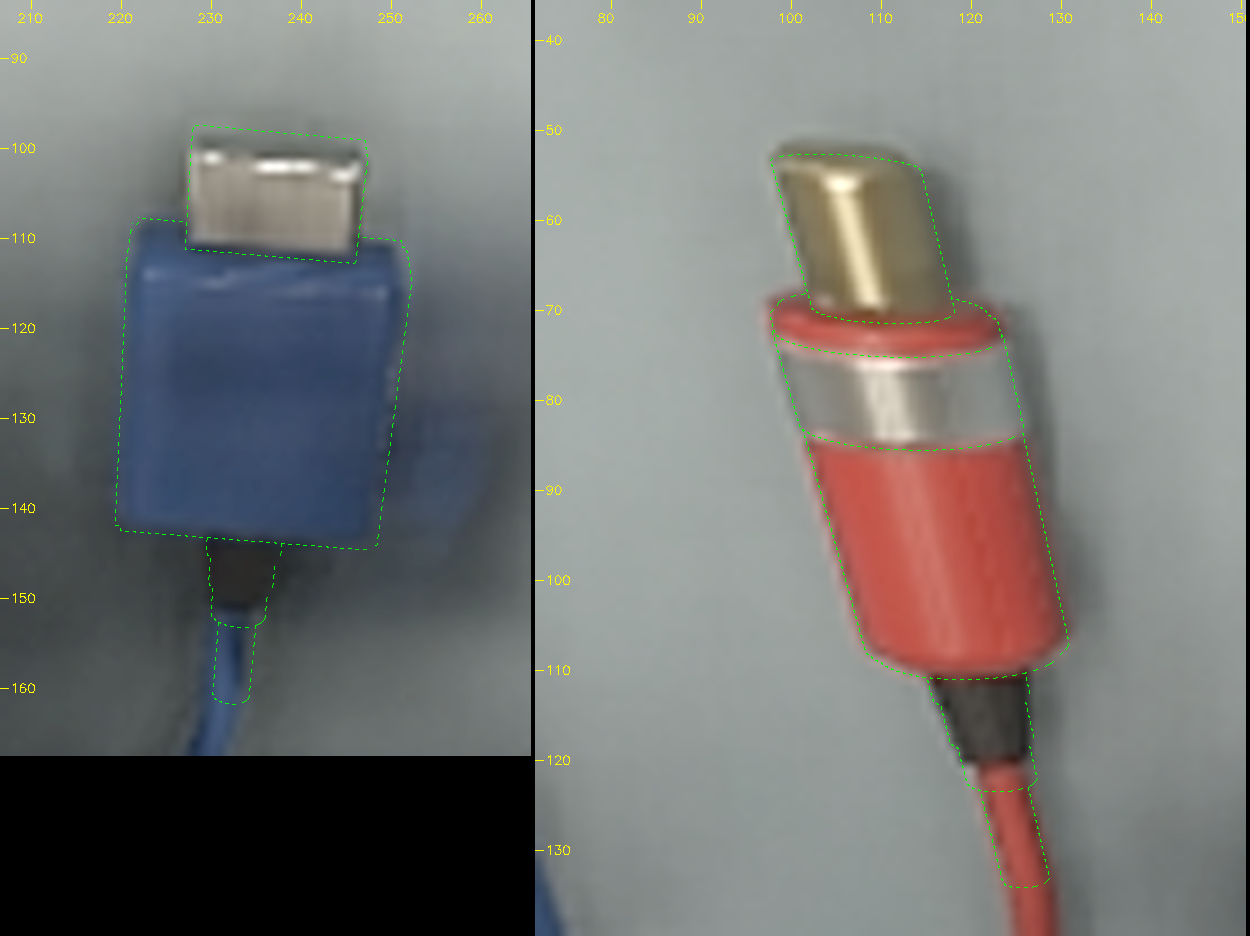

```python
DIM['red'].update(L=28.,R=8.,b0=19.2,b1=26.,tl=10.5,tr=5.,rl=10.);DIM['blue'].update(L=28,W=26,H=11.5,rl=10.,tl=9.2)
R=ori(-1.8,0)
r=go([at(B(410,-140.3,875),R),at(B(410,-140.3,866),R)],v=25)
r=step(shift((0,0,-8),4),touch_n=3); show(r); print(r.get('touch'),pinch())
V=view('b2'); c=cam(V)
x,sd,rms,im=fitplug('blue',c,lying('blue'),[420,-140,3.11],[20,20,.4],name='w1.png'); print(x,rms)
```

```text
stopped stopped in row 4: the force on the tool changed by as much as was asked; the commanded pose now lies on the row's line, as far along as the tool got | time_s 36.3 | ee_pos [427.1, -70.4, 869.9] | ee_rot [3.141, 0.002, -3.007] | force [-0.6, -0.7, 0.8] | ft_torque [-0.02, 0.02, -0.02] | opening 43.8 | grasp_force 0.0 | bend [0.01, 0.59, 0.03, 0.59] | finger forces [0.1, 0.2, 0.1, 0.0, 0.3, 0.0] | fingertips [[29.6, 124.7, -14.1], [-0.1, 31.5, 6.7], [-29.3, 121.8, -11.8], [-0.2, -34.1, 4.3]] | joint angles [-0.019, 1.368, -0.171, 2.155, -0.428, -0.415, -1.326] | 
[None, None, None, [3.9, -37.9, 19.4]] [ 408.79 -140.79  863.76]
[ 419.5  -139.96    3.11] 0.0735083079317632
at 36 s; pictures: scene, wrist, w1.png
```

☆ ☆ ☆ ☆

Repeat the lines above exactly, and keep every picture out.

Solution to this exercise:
```python
DIM['red'].update(L=28.,R=8.,b0=19.2,b1=26.,tl=10.5,tr=5.,rl=10.);DIM['blue'].update(L=28,W=26,H=11.5,rl=10.,tl=9.2)
R=ori(-1.8,0)
r=go([at(B(410,-140.3,875),R),at(B(410,-140.3,866),R)],v=25)
r=step(shift((0,0,-8),4),touch_n=3); show(r); print(r.get('touch'),pinch())
V=view('b2'); c=cam(V)
x,sd,rms,im=fitplug('blue',c,lying('blue'),[420,-140,3.11],[20,20,.4],name='w1.png'); print(x,rms)
```

```text
stopped stopped in row 4: the force on the tool changed by as much as was asked; the commanded pose now lies on the row's line, as far along as the tool got | time_s 36.3 | ee_pos [427.1, -70.4, 869.9] | ee_rot [3.141, 0.002, -3.007] | force [-0.6, -0.7, 0.8] | ft_torque [-0.02, 0.02, -0.02] | opening 43.8 | grasp_force 0.0 | bend [0.01, 0.59, 0.03, 0.59] | finger forces [0.1, 0.2, 0.1, 0.0, 0.3, 0.0] | fingertips [[29.6, 124.7, -14.1], [-0.1, 31.5, 6.7], [-29.3, 121.8, -11.8], [-0.2, -34.1, 4.3]] | joint angles [-0.019, 1.368, -0.171, 2.155, -0.428, -0.415, -1.326] | 
[None, None, None, [3.9, -37.9, 19.4]] [ 408.79 -140.79  863.76]
[ 419.5  -139.96    3.11] 0.0735083079317632
at 36 s; pictures: scene, wrist, w1.png
```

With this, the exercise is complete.